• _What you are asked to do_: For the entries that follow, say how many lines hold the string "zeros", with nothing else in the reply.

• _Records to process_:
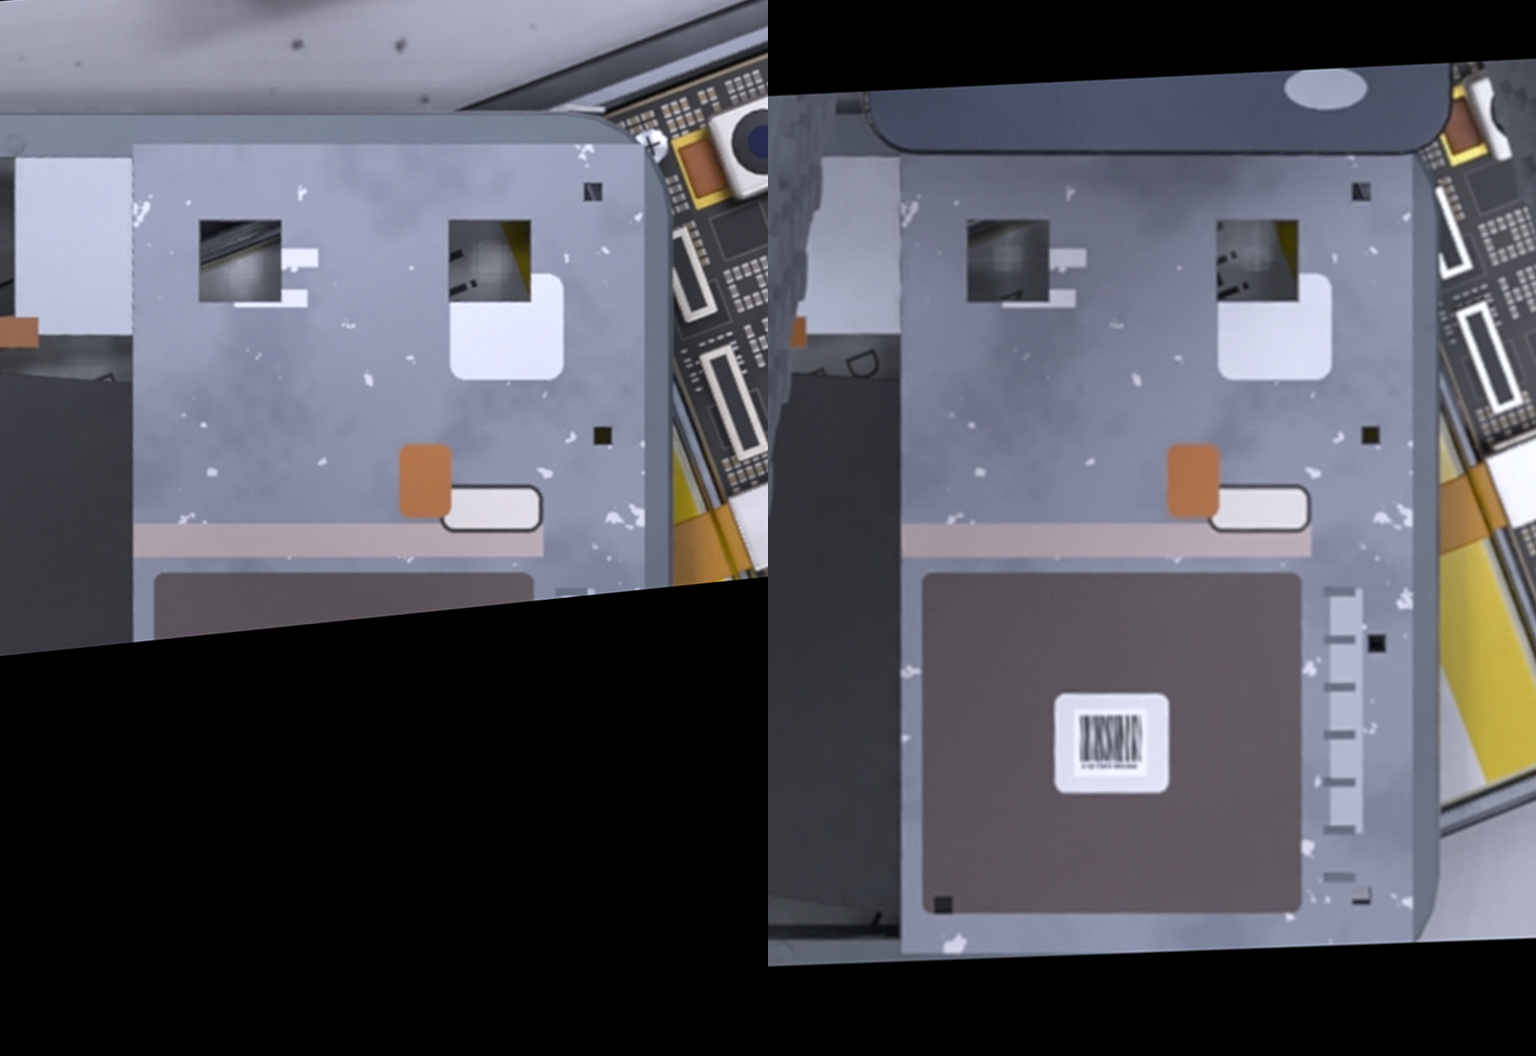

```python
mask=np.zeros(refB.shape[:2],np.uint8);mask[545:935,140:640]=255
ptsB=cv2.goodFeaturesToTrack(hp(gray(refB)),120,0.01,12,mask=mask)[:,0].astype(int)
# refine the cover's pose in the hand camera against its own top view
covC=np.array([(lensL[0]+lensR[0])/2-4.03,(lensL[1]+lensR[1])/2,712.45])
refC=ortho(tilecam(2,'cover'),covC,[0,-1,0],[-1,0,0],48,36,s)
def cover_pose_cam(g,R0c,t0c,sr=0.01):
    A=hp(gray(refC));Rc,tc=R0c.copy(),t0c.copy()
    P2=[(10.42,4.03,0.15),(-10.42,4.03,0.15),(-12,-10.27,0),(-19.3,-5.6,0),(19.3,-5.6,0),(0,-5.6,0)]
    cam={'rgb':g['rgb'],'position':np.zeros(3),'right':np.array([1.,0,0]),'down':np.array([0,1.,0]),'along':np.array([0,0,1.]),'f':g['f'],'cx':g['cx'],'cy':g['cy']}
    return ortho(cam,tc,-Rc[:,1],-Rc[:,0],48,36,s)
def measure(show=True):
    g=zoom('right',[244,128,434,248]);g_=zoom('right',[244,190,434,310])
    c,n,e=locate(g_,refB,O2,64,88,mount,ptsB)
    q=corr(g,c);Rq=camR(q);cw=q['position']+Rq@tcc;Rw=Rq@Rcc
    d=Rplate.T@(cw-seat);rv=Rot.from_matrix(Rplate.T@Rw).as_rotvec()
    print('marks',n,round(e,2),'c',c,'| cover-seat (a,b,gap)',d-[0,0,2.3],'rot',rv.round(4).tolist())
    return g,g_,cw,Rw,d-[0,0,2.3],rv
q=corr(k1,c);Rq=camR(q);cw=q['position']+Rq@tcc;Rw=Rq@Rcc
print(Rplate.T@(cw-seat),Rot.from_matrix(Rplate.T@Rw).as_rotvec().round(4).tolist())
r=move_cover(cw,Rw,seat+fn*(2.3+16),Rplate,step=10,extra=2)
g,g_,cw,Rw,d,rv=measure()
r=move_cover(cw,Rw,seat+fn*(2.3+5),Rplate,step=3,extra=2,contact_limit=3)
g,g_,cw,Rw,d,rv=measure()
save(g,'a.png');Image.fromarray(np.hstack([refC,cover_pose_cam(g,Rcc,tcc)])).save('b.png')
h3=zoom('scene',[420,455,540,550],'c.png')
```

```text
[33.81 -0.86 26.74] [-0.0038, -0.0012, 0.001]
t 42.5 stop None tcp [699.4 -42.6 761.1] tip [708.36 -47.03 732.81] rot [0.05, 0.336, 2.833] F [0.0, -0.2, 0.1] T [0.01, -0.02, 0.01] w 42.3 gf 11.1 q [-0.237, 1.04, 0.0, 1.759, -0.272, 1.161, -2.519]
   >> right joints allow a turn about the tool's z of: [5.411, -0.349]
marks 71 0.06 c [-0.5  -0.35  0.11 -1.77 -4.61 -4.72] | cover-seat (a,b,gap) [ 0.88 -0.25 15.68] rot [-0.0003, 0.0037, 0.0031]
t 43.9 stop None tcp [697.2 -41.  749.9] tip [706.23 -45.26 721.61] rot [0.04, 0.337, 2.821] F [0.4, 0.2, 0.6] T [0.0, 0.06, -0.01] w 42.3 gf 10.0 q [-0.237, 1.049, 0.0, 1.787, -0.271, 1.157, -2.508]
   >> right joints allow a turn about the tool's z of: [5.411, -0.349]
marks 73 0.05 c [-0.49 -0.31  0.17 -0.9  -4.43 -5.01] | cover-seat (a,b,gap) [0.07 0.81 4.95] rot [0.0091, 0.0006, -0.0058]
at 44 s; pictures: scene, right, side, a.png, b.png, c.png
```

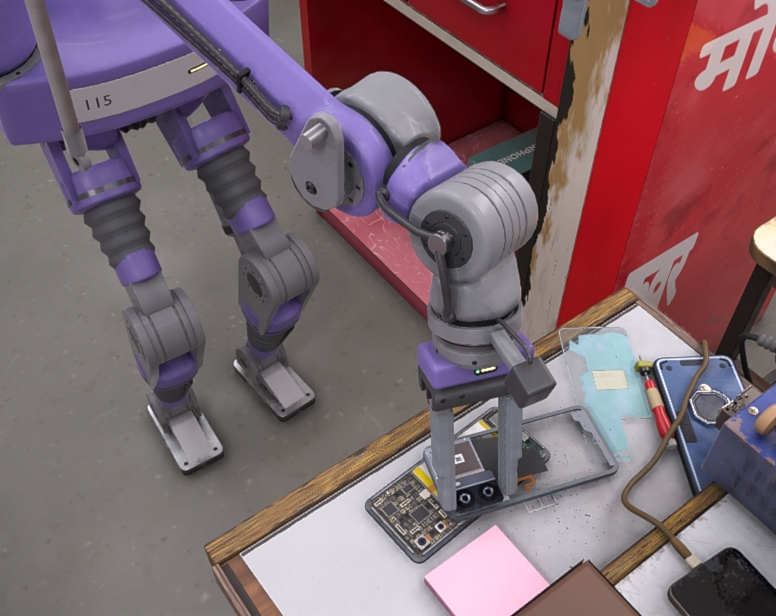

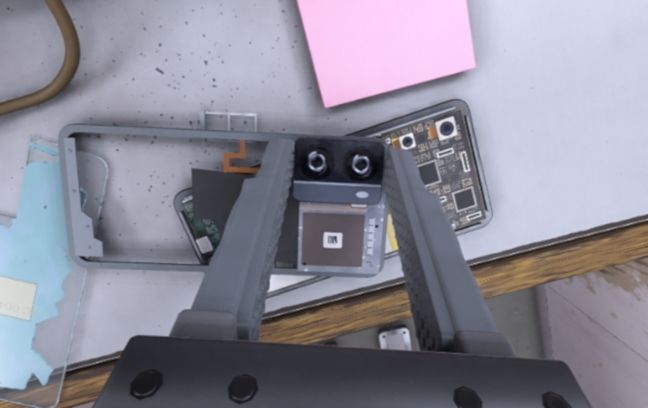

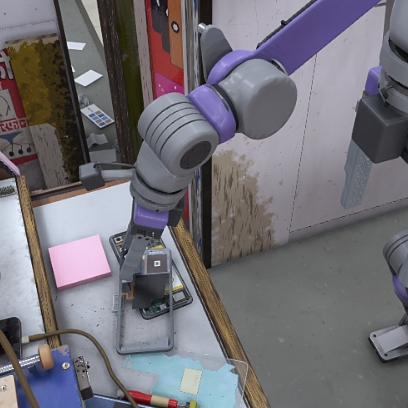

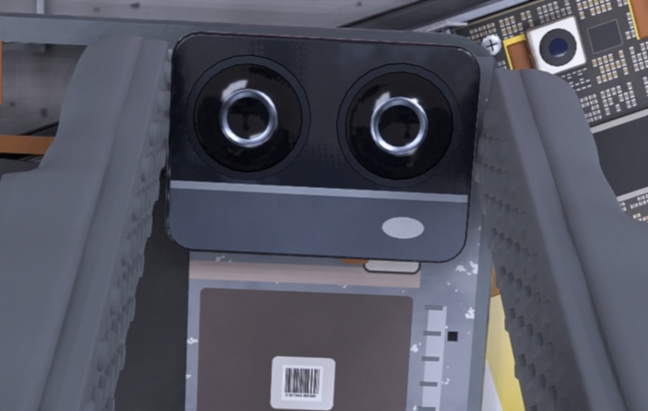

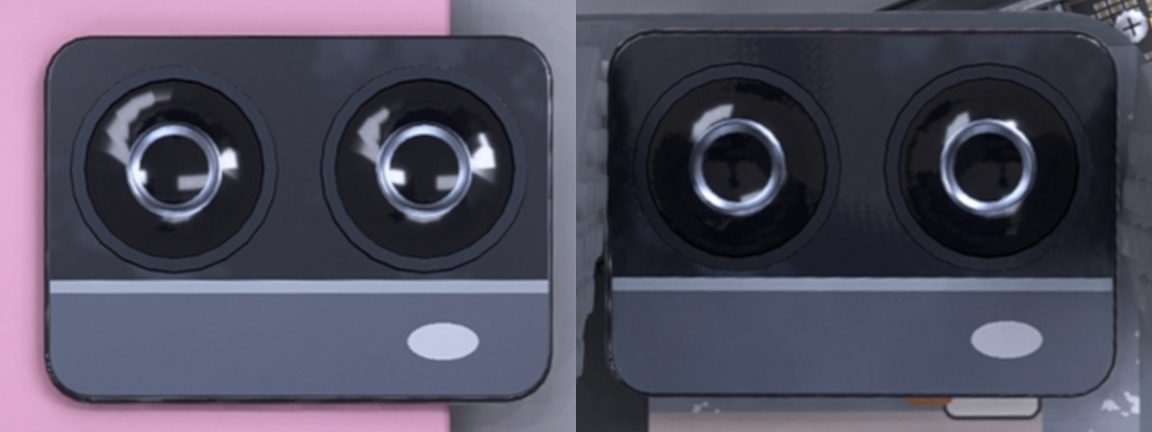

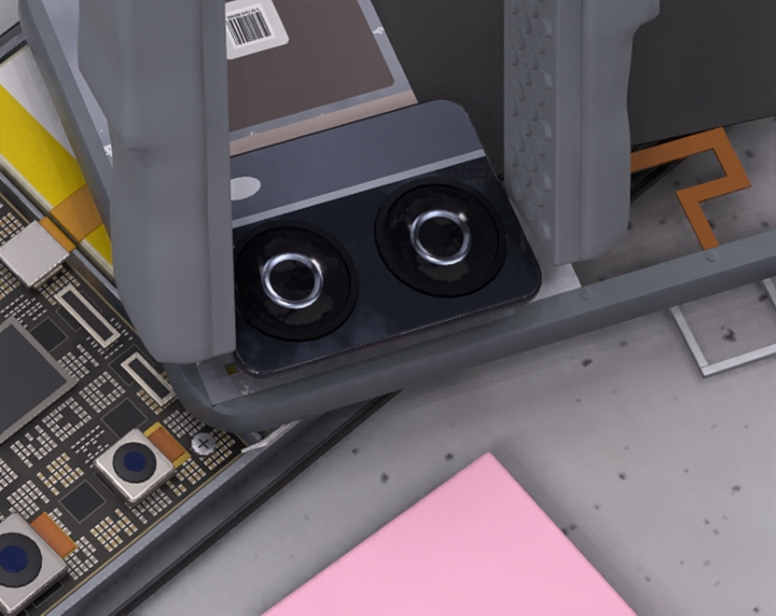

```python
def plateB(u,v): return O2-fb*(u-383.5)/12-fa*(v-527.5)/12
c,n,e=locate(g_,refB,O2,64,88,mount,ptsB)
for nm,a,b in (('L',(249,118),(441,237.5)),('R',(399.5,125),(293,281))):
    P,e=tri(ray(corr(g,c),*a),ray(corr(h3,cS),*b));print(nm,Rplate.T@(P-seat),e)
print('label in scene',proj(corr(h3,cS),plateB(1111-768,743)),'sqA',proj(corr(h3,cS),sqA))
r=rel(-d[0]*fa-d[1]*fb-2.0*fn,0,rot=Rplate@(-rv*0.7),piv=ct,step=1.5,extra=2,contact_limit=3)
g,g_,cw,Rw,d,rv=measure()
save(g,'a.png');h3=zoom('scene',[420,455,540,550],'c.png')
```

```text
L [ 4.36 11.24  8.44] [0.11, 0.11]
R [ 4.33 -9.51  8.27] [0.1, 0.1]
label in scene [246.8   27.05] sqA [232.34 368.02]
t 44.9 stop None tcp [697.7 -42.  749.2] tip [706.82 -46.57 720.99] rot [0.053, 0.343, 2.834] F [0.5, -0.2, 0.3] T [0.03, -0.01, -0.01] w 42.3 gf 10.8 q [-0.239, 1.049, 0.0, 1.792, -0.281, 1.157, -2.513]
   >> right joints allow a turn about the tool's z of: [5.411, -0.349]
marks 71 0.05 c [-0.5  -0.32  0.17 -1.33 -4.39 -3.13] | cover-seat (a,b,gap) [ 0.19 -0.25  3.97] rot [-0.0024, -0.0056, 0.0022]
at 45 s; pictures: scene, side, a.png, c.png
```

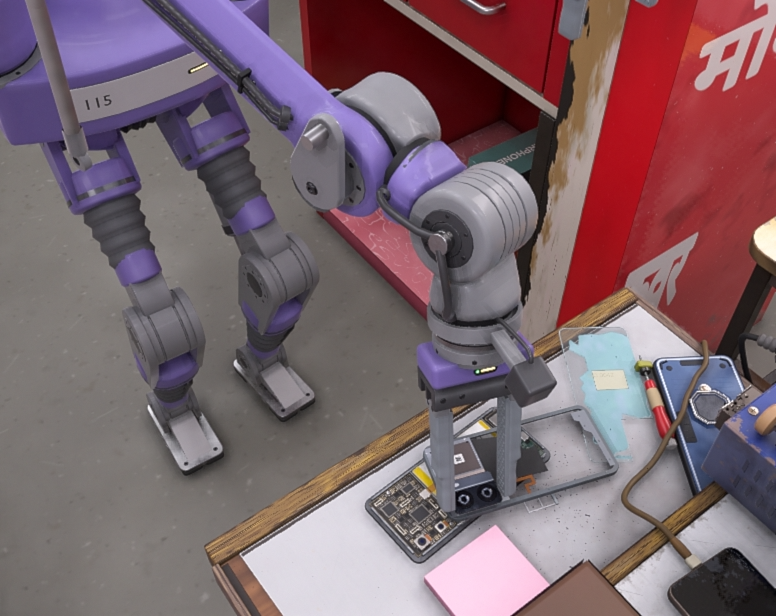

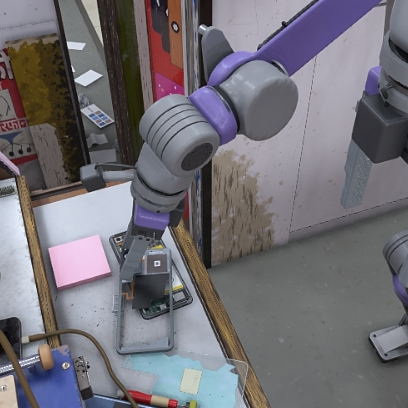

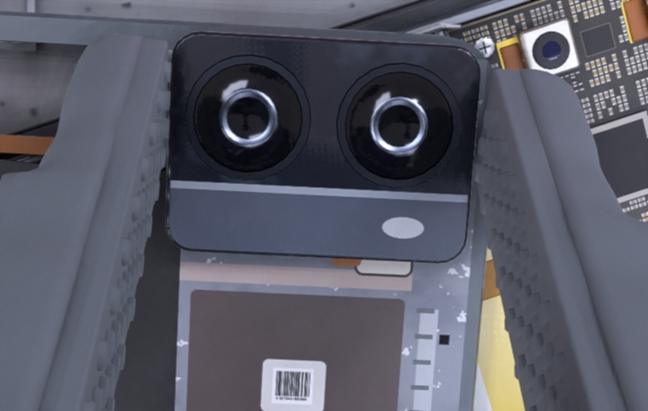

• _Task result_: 2